70 % des agriculteurs sont inscrits dans une démarche agro-écologique ou en voie de le devenir. Or la conversion progressive à l’agro-écologie ne vise pas seulement à modifier ses pratiques culturales. Elle implique aussi des investissements massifs que les agriculteurs devront financer. Pour connaître les besoins de ses clients, le groupe BPCE s’est livré un vaste travail d’enquêtes.

Les agriculteurs pratiquent l’agro-écologie comme monsieur Jourdain faisait de la prose, sans le savoir !

Selon une étude (*) de du groupe BPCE (Banque populaire et Caisse d’Epargne), 61 % des agriculteurs interrogés ont opté pour une agriculture de conversion des sols, pour une certification environnementale, pour une production sous label ou pour l’agroforesterie. Or selon cette même étude, 51 % de ces mêmes agriculteurs affirment être actuellement inscrits dans une démarche agro-écologique et 14 % envisagent de s’y engager.

En fait, le terme « agro-écologie » doit encore effrayer encore de nombreux agriculteurs (qui préfère parler d’agronomie) alors que dans la réalité, ils sont très nombreux à déjà bien engagés dans le mouvement!

En d’autres termes, « l’agro-écologie est aujourd’hui bien installée et devrait progresser rapidement », commente le groupe BPCE. Mais pour les deux banques, un des enseignements essentiels de cette enquête est le suivant : 30 % des agriculteurs interrogés « envisagent de réaliser au moins un investissement en lien avec l’agro-écologie au cours des deux prochaines années ».

En fait, la conversion partielle ou totale à l’agro-écologie n’est pas seulement un défi écologique mais aussi économique. A projets comparables, elle implique davantage d’investissements qu’en agriculture conventionnelle (2,8 acquisitions contre 2,2 en moyenne).

Pour 25 % des agriculteurs qui ne sont pas engagés dans l’agro-écologie ou qui ne le souhaitent pas, l’investissement est jugé trop important ; et pour 24 %, l’incertitude sur les avantages économiques est forte.

Les voies empruntées par les agriculteurs pour s’inscrire dans une démarche agro-écologique sont très liées à l’âge, à la situation économique de leur exploitation et, bien sûr, à leur propension à être sensibilisés par les questions de biodiversité de sauvegarde de l’environnement.

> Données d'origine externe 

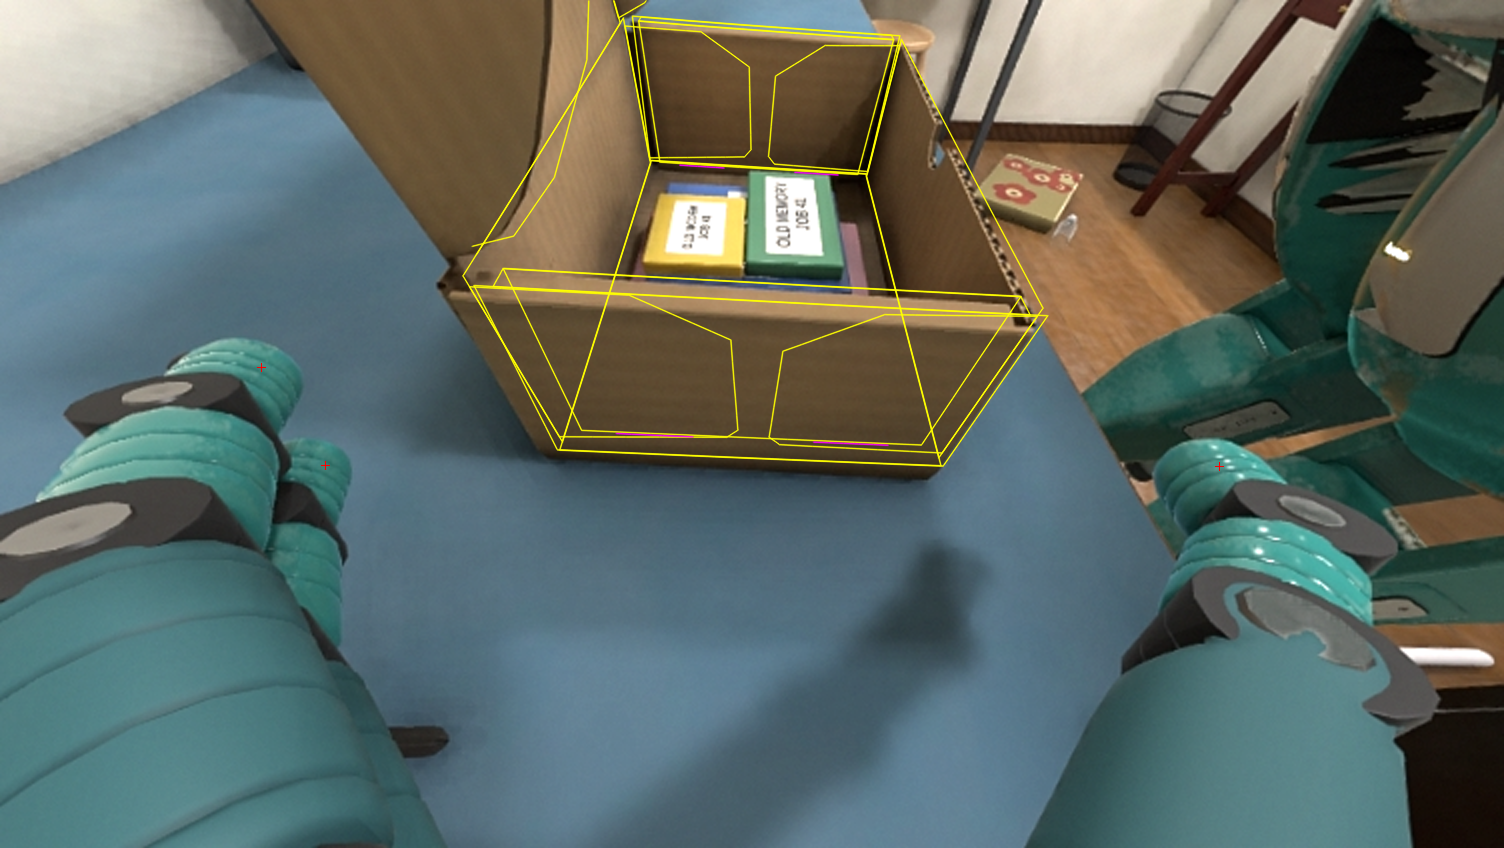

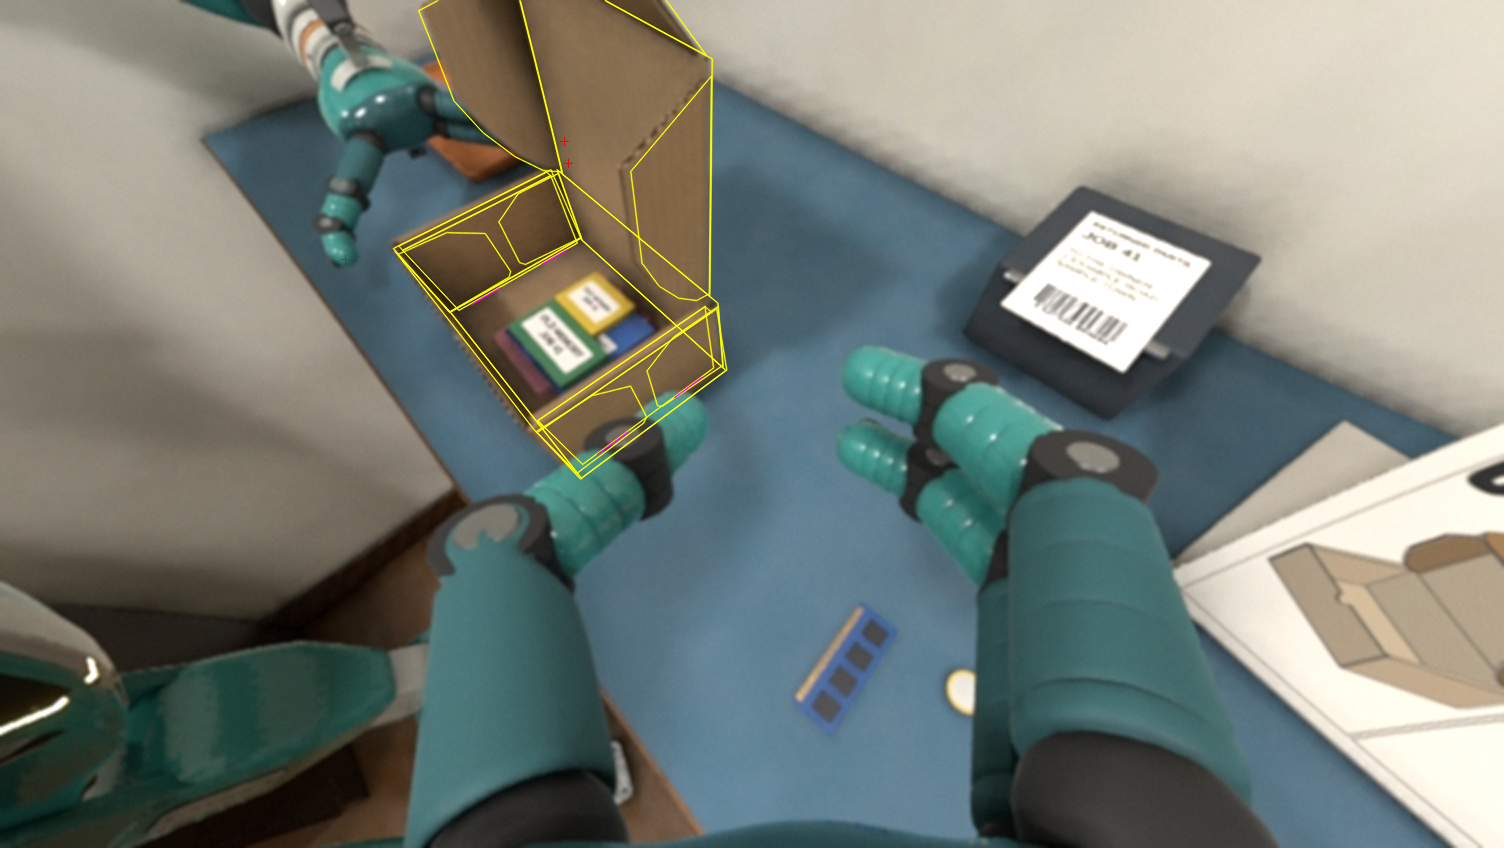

Quatre catégories d’agriculteurs

L’enquête BPCE réalisée par BVA profile quatre catégories d’agriculteurs. Pour le groupe bancaire, ce sont potentiellement quatre portefeuilles de clients avec des besoins spécifiques pour financer leurs investissements dans les prochaines années.

Parmi ces quatre catégories, les « militants » représentent 11 % des agriculteurs. Ils sont plus jeunes que les membres des trois autres catégories définies par les résultats de l’enquête. « Ils sont majoritairement convertis en bio (54 %) et sont à la pointe sur plusieurs pratiques agroenvironnementales », commmente le groupe BPCE. Et pourtant, ils envisagent de s’engager davantage dans l’agro-écologie. A cet égard, près de 4 sur 5 prévoient au moins investissement en lien avec l’agro-écologie. Mais comme ils sont jeunes, souvent endettés pour s’installer, auront-ils tous les moyens de financer leurs projets ?

Leurs ainés, les « stratégiques » (2e catégorie) vont « utiliser l’agro-écologie comme un levier de compétitivité. Ils représentent 35 % de l’échantillon et comme ils ont déjà pris le virage de l’agro-écologie. Mais seuls 23 % projettent d’un investissent en lien avec l’agro-écologie », analyse le groupe BPCE.

A l’opposé, les « réfractaires » (3e catégorie) sont à 47 % âgés de plus de 55 ans. Ce sont aussi les plus vulnérables économiquement. Ce sont les moins nombreux à porter un projet d’investissement (59 % contre 90 % pour les « militants ») et en l’occurrence, en lien avec l’agro-écologie (13%). En fait, l’agro-écologie n’est pas leur priorité.

Enfin, les « volontaires » (4e catégorie) rassemblent les agriculteurs qui vont prendre le virage de l’agro-écologie (20 % des sondés). Agriculteurs installés en conventionnels, les deux tiers d’entre eux ont des projets concrets (pratiques de conservation des sols, production sous label ou d’énergie). Ils sont 85 % à envisager dans les prochains mois un investissement et même 45 % en lien avec l’agro-écologie.

Les « militants » et « les volontaires » sont les deux catégories d’agriculteurs à fort potentiel pour les banques, les plus amènes à les solliciter pour financer leurs projets agro-écologiques.

Signalons que les « militants » ne représentent pas la catégorie de néo-ruraux installés dans des systèmes agricoles en marge de l’économie de marché… Et par conséquent du système bancaire. Ils forment une cinquième catégorie marginale d’agriculteurs que certains qualifieraient d’« agro-ècologistes intégristes ». Leur conversion à l’agro-écologie accompagne leur adhésion à un projet de société alternatif.
 

(*) Enquête téléphonique (CATI) réalisée par BVA entre le 30 janvier et le 26 février 2019 auprès d’un échantillon de 1381 chefs d’exploitation en France métropolitaine – en hors pêche – en moyennes et grandes exploitations. Surreprésentation des agriculteurs convertis en bio (268 sur 1381).